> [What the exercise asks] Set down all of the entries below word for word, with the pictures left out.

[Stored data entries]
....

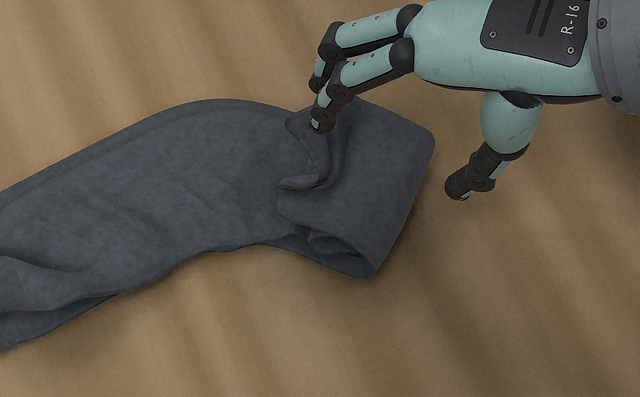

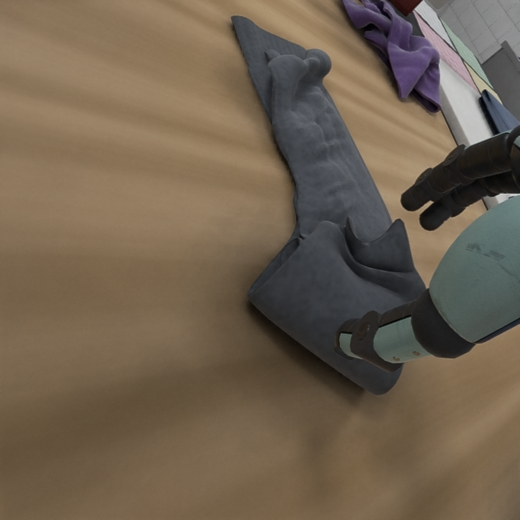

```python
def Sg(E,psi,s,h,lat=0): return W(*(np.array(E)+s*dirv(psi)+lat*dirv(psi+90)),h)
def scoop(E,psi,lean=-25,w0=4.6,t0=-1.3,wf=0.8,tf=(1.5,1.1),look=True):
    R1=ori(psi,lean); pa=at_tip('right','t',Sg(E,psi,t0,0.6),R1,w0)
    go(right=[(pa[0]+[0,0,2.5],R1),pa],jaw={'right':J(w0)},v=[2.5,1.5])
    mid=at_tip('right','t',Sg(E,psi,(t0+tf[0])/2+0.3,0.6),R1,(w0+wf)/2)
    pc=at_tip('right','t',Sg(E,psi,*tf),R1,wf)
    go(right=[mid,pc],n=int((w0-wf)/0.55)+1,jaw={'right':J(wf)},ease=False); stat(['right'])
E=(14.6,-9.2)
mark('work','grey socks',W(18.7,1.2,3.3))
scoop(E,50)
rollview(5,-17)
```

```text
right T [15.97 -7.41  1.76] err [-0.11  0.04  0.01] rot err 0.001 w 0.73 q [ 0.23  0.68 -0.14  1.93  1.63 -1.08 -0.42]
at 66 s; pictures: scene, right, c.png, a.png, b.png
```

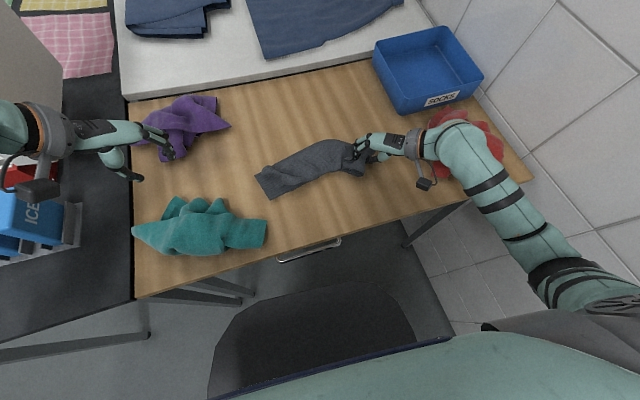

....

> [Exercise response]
```python
def Sg(E,psi,s,h,lat=0): return W(*(np.array(E)+s*dirv(psi)+lat*dirv(psi+90)),h)
def scoop(E,psi,lean=-25,w0=4.6,t0=-1.3,wf=0.8,tf=(1.5,1.1),look=True):
    R1=ori(psi,lean); pa=at_tip('right','t',Sg(E,psi,t0,0.6),R1,w0)
    go(right=[(pa[0]+[0,0,2.5],R1),pa],jaw={'right':J(w0)},v=[2.5,1.5])
    mid=at_tip('right','t',Sg(E,psi,(t0+tf[0])/2+0.3,0.6),R1,(w0+wf)/2)
    pc=at_tip('right','t',Sg(E,psi,*tf),R1,wf)
    go(right=[mid,pc],n=int((w0-wf)/0.55)+1,jaw={'right':J(wf)},ease=False); stat(['right'])
E=(14.6,-9.2)
mark('work','grey socks',W(18.7,1.2,3.3))
scoop(E,50)
rollview(5,-17)
```

```text
right T [15.97 -7.41  1.76] err [-0.11  0.04  0.01] rot err 0.001 w 0.73 q [ 0.23  0.68 -0.14  1.93  1.63 -1.08 -0.42]
at 66 s; pictures: scene, right, c.png, a.png, b.png
```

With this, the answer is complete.